París. Más de 15 años después de la instauración de la moneda única, se ha reabierto el debate en Bruselas y en las capitales europeas sobre las medidas que se deben tomar para mejorar el funcionamiento de la zona euro.
Aprovechando la mejora de la coyuntura económica, Bruselas y los países miembros de la Unión Europea (UE) buscan aprender la lección de los violentos sobresaltos financieros que llevaron a Grecia al borde de una salida de la eurozona desde 2010 y que hicieron dudar, incluso, de la cohesión de la unión monetaria, integrada por 19 de los 28 Estados de la UE.
Instituciones y Estados también tienen que hacer frente al desencanto de una parte de la población, preocupada por los efectos de la globalización y tentada por un repliegue nacional.
El episodio del Brexit mostró que un país podía romper su compromiso europeo si este no le resulta satisfactorio.
En los últimos meses, el presidente francés, Emmanuel Macron, que quiere abanderar un nuevo proyecto europeo, reiteró su voluntad de introducir reformas tanto en los países de la UE como en los de la eurozona.

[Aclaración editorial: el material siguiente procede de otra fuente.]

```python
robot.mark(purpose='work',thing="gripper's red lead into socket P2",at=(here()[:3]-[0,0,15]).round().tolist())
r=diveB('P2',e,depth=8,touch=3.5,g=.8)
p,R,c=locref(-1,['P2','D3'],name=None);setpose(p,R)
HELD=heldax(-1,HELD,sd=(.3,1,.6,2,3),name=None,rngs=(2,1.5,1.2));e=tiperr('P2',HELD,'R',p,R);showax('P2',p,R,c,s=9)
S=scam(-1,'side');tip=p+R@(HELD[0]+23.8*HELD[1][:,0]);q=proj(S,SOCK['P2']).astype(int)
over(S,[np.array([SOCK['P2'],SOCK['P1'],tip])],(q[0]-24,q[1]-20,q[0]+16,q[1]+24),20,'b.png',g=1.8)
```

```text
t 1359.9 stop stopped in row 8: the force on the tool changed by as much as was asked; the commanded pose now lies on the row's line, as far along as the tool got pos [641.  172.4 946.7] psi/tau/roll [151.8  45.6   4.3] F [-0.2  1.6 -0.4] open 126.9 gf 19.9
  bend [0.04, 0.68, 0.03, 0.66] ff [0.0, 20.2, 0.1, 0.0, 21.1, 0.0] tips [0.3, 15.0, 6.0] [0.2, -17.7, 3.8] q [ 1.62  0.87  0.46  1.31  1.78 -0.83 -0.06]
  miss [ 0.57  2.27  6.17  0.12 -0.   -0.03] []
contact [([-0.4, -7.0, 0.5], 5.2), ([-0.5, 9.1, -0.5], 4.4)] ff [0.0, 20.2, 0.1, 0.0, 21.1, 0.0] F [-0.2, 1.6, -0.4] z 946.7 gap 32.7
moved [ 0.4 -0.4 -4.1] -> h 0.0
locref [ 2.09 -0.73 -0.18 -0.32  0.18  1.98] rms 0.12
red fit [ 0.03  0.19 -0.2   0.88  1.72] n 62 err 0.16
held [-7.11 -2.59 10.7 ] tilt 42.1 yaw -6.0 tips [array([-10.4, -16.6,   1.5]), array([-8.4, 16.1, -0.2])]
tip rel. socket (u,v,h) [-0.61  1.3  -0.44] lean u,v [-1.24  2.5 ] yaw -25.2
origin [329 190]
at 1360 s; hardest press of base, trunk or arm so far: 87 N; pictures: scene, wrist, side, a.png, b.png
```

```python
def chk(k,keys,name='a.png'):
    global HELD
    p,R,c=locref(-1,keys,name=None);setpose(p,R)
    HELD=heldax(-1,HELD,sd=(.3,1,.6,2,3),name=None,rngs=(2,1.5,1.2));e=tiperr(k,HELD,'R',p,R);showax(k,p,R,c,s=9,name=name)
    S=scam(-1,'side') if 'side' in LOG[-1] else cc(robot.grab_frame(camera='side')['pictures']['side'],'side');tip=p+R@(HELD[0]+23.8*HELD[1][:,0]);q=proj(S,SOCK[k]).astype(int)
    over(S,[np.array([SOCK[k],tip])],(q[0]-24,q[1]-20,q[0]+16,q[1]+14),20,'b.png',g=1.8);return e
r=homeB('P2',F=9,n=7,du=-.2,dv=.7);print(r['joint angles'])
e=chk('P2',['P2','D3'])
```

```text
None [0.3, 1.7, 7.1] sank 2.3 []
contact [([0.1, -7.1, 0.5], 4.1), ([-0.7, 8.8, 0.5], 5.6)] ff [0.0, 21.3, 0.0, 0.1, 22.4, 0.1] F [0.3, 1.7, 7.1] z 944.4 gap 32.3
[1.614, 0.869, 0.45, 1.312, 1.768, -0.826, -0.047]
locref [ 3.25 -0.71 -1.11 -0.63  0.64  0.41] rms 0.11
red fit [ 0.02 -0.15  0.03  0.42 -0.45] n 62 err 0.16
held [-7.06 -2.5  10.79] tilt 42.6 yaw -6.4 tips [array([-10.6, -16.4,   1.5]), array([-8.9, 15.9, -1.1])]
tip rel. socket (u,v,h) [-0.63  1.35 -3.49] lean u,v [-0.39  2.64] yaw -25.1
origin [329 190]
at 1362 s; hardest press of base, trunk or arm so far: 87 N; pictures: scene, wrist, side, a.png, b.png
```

“El desafío que tenemos en la zona euro es saber cómo lograremos que esta zona euro se convierta en una potencia económica que compita con China y Estados Unidos y cómo conseguiremos resolver lo que desde hace diez años no hemos conseguido hacer, crear empleo”, declaró Macron en septiembre.
Con un Producto Interior Bruto (PIB) de $11,93 billones (unos 10,78 billones de euros) en 2016, el peso de la zona euro es comparable al de China ($11,19 billones) pero sigue estando por detrás de Estados Unidos (18,62 billones), según datos del Banco Mundial.
Con todo, no todos los países están de acuerdo en reformar la zona euro.
Los del Norte, como Holanda y Alemania, primera potencia económica europea, se muestran reticentes a compartir su riqueza con los países del Sur, como Francia, Italia o España, cuya política presupuestaria consideran demasiado laxa.
Prefieren centrarse en reformas más técnicas destinadas a asegurar un mejor respeto de las normas del pacto de estabilidad europeo (déficit público inferior al 3% del PIB, deuda pública inferior al 60% del PIB...), consideradas como la mejor receta contra futuras crisis financieras.
La Comisión Europea trata de encontrar una vía de compromiso y propuso, el 6 de diciembre, un paquete de medidas que incluye la creación de un fondo monetario europeo y la institución de un ministro de Finanzas de la eurozona.
Al término de una cumbre europea el 15 de diciembre, la canciller alemana Angela Merkel, en plena negociación para formar gobierno, no descartó discutir las propuestas del presidente francés.
“Vamos a encontrar una solución común, pues es necesario para Europa”, dijo. “Cuando se quiere, se puede”, insistió.
Emmanuel Macron se irguió como paladín de un futuro presupuesto de la zona euro, que desea que sea significativo y que represente “varios puntos del PIB” de la zona.
Este presupuesto podría estar financiado por “impuestos europeos en los sectores digital o medioambiental” antes de que, quizá en un futuro, un impuesto de sociedades armonizado también aporte su parte.
En noviembre, un “número importante” de ministros de Finanzas de la zona euro se pronunciaron a favor de un presupuesto utilizado como un “instrumento estabilizador” en caso de “choque asimétrico”, es decir, un acontecimiento que golpee duramente a la economía de uno de los países de la moneda común, sin afectar a los otros (por ejemplo, inundaciones catastróficas).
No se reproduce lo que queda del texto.